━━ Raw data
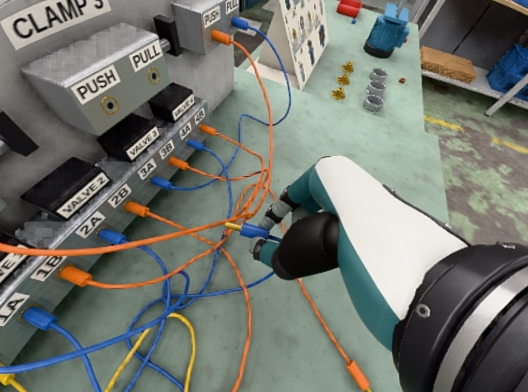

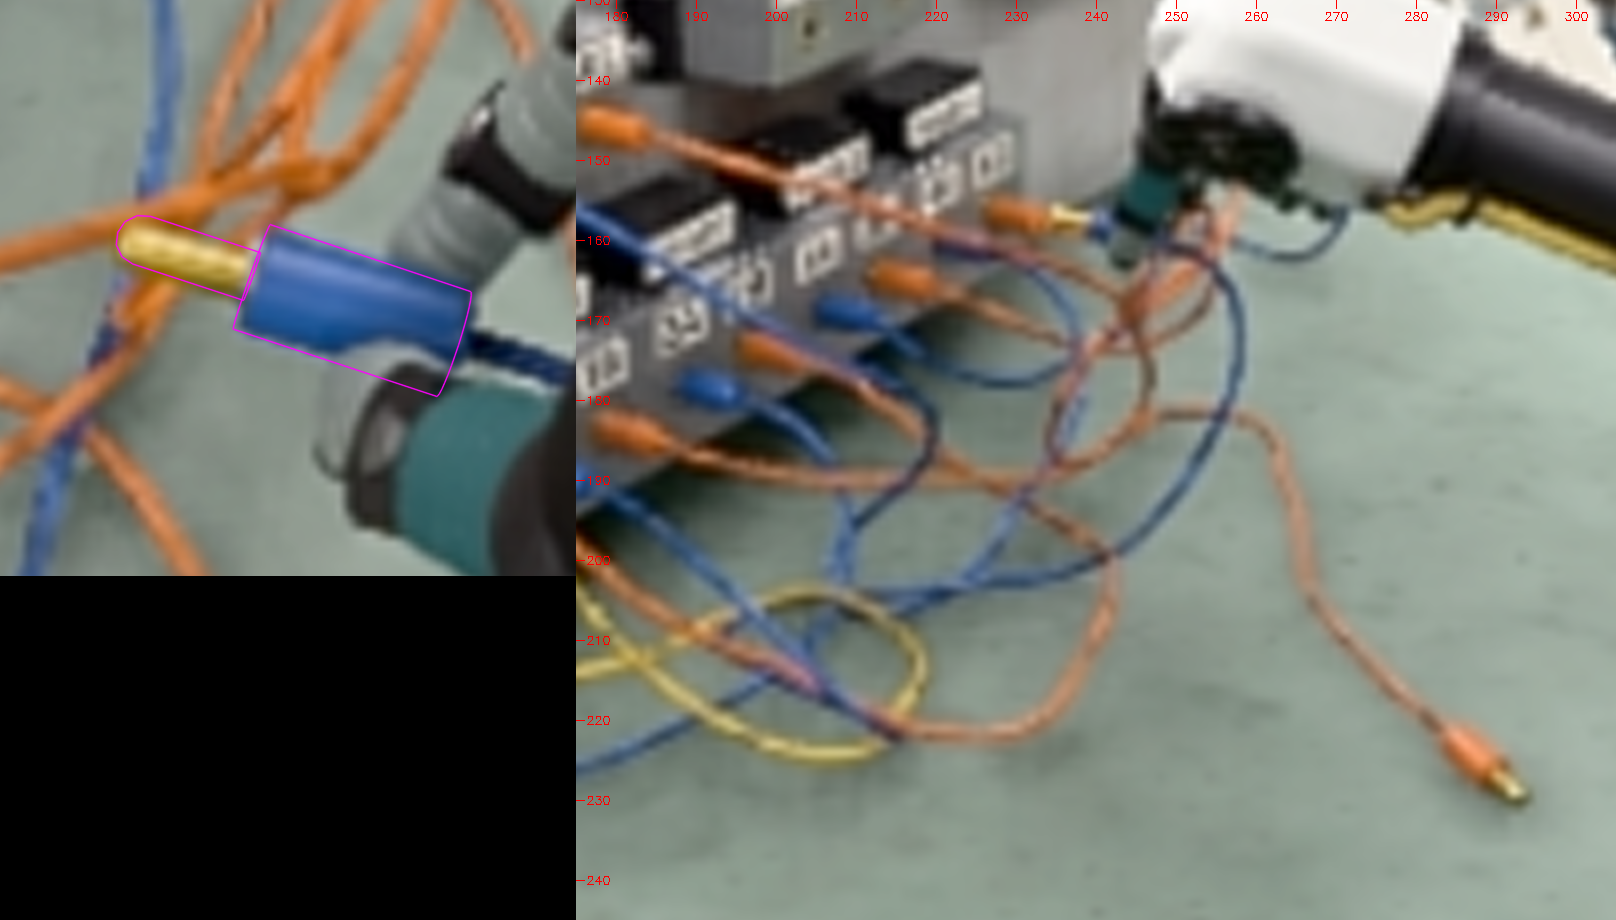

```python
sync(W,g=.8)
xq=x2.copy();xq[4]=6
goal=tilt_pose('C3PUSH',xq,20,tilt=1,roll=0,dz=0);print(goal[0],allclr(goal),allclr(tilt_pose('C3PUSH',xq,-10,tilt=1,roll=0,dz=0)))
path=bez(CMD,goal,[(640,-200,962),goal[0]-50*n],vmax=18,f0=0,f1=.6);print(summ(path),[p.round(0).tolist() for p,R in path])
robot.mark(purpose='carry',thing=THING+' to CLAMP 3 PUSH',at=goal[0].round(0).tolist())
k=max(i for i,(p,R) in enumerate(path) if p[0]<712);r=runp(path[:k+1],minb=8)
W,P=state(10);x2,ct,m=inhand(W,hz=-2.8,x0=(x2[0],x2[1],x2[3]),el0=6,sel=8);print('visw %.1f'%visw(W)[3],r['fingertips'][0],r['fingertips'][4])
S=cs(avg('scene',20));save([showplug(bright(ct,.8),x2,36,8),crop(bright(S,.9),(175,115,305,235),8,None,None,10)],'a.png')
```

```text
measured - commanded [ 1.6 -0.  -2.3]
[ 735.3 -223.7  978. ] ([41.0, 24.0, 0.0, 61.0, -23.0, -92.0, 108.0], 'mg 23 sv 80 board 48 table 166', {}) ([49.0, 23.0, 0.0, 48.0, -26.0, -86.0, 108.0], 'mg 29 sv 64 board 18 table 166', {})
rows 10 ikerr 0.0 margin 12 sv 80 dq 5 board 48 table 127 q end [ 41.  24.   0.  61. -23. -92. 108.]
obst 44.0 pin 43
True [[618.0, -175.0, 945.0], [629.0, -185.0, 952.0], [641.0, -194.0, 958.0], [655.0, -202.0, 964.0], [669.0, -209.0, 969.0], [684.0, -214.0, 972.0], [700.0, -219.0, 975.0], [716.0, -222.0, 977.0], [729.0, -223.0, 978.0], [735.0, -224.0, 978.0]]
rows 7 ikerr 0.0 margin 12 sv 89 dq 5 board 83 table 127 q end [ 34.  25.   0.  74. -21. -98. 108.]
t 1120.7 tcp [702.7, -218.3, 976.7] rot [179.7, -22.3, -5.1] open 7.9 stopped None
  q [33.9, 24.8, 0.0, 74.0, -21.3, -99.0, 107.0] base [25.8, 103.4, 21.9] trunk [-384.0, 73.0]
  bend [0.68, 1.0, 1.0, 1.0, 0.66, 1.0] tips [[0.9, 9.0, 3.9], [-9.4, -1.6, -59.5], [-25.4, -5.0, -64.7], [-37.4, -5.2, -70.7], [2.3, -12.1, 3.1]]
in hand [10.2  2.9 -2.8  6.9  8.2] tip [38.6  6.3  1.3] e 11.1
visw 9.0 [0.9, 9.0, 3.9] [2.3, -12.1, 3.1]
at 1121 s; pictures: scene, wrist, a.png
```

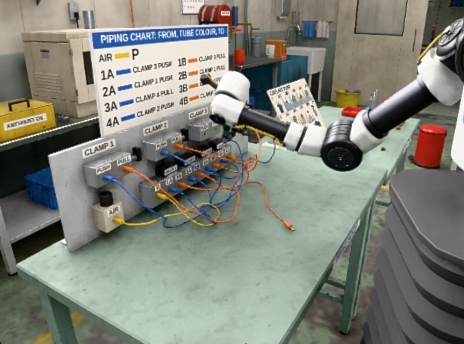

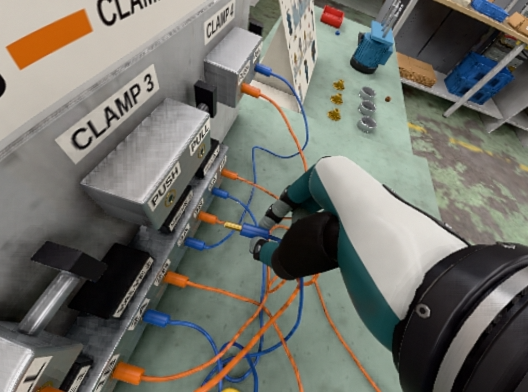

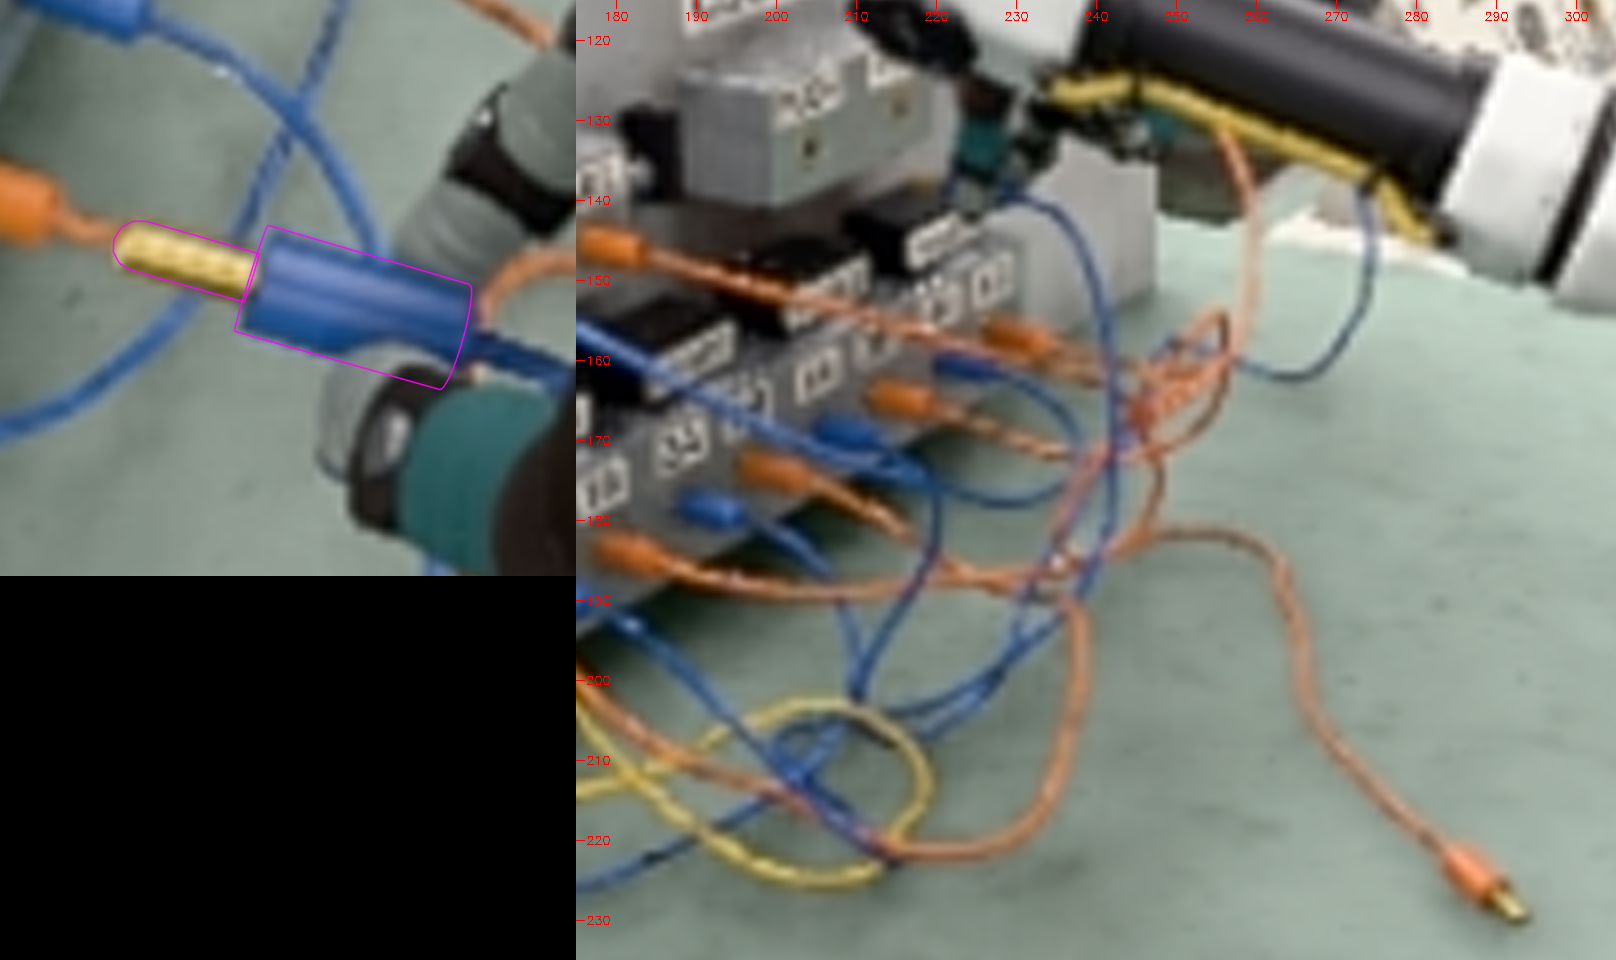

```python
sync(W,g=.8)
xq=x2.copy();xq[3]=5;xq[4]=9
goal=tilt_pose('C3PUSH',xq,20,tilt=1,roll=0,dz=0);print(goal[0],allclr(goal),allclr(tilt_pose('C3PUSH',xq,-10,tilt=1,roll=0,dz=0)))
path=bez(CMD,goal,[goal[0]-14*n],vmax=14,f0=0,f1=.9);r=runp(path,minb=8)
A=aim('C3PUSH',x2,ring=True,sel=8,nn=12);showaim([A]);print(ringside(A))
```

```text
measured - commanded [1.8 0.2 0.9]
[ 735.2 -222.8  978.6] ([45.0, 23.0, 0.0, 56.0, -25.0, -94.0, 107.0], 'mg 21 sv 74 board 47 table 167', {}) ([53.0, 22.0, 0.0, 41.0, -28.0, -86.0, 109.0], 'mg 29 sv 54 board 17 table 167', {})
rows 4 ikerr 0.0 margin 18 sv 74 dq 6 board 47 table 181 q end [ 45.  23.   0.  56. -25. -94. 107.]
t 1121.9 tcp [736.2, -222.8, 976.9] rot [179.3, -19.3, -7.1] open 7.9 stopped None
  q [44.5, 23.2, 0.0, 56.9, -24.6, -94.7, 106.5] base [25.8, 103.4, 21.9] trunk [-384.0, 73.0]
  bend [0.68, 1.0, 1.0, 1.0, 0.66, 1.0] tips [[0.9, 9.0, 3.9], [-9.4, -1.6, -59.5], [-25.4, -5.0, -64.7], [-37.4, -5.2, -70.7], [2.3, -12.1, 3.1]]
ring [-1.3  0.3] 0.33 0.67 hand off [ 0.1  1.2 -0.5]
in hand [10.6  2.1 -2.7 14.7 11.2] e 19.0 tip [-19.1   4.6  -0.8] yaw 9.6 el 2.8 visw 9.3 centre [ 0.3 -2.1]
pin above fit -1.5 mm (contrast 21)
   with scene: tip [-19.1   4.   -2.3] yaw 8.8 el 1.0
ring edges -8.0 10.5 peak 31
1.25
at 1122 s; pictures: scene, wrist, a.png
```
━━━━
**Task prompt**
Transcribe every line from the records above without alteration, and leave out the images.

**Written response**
```python
sync(W,g=.8)
xq=x2.copy();xq[4]=6
goal=tilt_pose('C3PUSH',xq,20,tilt=1,roll=0,dz=0);print(goal[0],allclr(goal),allclr(tilt_pose('C3PUSH',xq,-10,tilt=1,roll=0,dz=0)))
path=bez(CMD,goal,[(640,-200,962),goal[0]-50*n],vmax=18,f0=0,f1=.6);print(summ(path),[p.round(0).tolist() for p,R in path])
robot.mark(purpose='carry',thing=THING+' to CLAMP 3 PUSH',at=goal[0].round(0).tolist())
k=max(i for i,(p,R) in enumerate(path) if p[0]<712);r=runp(path[:k+1],minb=8)
W,P=state(10);x2,ct,m=inhand(W,hz=-2.8,x0=(x2[0],x2[1],x2[3]),el0=6,sel=8);print('visw %.1f'%visw(W)[3],r['fingertips'][0],r['fingertips'][4])
S=cs(avg('scene',20));save([showplug(bright(ct,.8),x2,36,8),crop(bright(S,.9),(175,115,305,235),8,None,None,10)],'a.png')
```

```text
measured - commanded [ 1.6 -0.  -2.3]
[ 735.3 -223.7  978. ] ([41.0, 24.0, 0.0, 61.0, -23.0, -92.0, 108.0], 'mg 23 sv 80 board 48 table 166', {}) ([49.0, 23.0, 0.0, 48.0, -26.0, -86.0, 108.0], 'mg 29 sv 64 board 18 table 166', {})
rows 10 ikerr 0.0 margin 12 sv 80 dq 5 board 48 table 127 q end [ 41.  24.   0.  61. -23. -92. 108.]
obst 44.0 pin 43
True [[618.0, -175.0, 945.0], [629.0, -185.0, 952.0], [641.0, -194.0, 958.0], [655.0, -202.0, 964.0], [669.0, -209.0, 969.0], [684.0, -214.0, 972.0], [700.0, -219.0, 975.0], [716.0, -222.0, 977.0], [729.0, -223.0, 978.0], [735.0, -224.0, 978.0]]
rows 7 ikerr 0.0 margin 12 sv 89 dq 5 board 83 table 127 q end [ 34.  25.   0.  74. -21. -98. 108.]
t 1120.7 tcp [702.7, -218.3, 976.7] rot [179.7, -22.3, -5.1] open 7.9 stopped None
  q [33.9, 24.8, 0.0, 74.0, -21.3, -99.0, 107.0] base [25.8, 103.4, 21.9] trunk [-384.0, 73.0]
  bend [0.68, 1.0, 1.0, 1.0, 0.66, 1.0] tips [[0.9, 9.0, 3.9], [-9.4, -1.6, -59.5], [-25.4, -5.0, -64.7], [-37.4, -5.2, -70.7], [2.3, -12.1, 3.1]]
in hand [10.2  2.9 -2.8  6.9  8.2] tip [38.6  6.3  1.3] e 11.1
visw 9.0 [0.9, 9.0, 3.9] [2.3, -12.1, 3.1]
at 1121 s; pictures: scene, wrist, a.png
```




```python
sync(W,g=.8)
xq=x2.copy();xq[3]=5;xq[4]=9
goal=tilt_pose('C3PUSH',xq,20,tilt=1,roll=0,dz=0);print(goal[0],allclr(goal),allclr(tilt_pose('C3PUSH',xq,-10,tilt=1,roll=0,dz=0)))
path=bez(CMD,goal,[goal[0]-14*n],vmax=14,f0=0,f1=.9);r=runp(path,minb=8)
A=aim('C3PUSH',x2,ring=True,sel=8,nn=12);showaim([A]);print(ringside(A))
```

```text
measured - commanded [1.8 0.2 0.9]
[ 735.2 -222.8  978.6] ([45.0, 23.0, 0.0, 56.0, -25.0, -94.0, 107.0], 'mg 21 sv 74 board 47 table 167', {}) ([53.0, 22.0, 0.0, 41.0, -28.0, -86.0, 109.0], 'mg 29 sv 54 board 17 table 167', {})
rows 4 ikerr 0.0 margin 18 sv 74 dq 6 board 47 table 181 q end [ 45.  23.   0.  56. -25. -94. 107.]
t 1121.9 tcp [736.2, -222.8, 976.9] rot [179.3, -19.3, -7.1] open 7.9 stopped None
  q [44.5, 23.2, 0.0, 56.9, -24.6, -94.7, 106.5] base [25.8, 103.4, 21.9] trunk [-384.0, 73.0]
  bend [0.68, 1.0, 1.0, 1.0, 0.66, 1.0] tips [[0.9, 9.0, 3.9], [-9.4, -1.6, -59.5], [-25.4, -5.0, -64.7], [-37.4, -5.2, -70.7], [2.3, -12.1, 3.1]]
ring [-1.3  0.3] 0.33 0.67 hand off [ 0.1  1.2 -0.5]
in hand [10.6  2.1 -2.7 14.7 11.2] e 19.0 tip [-19.1   4.6  -0.8] yaw 9.6 el 2.8 visw 9.3 centre [ 0.3 -2.1]
pin above fit -1.5 mm (contrast 21)
   with scene: tip [-19.1   4.   -2.3] yaw 8.8 el 1.0
ring edges -8.0 10.5 peak 31
1.25
at 1122 s; pictures: scene, wrist, a.png
```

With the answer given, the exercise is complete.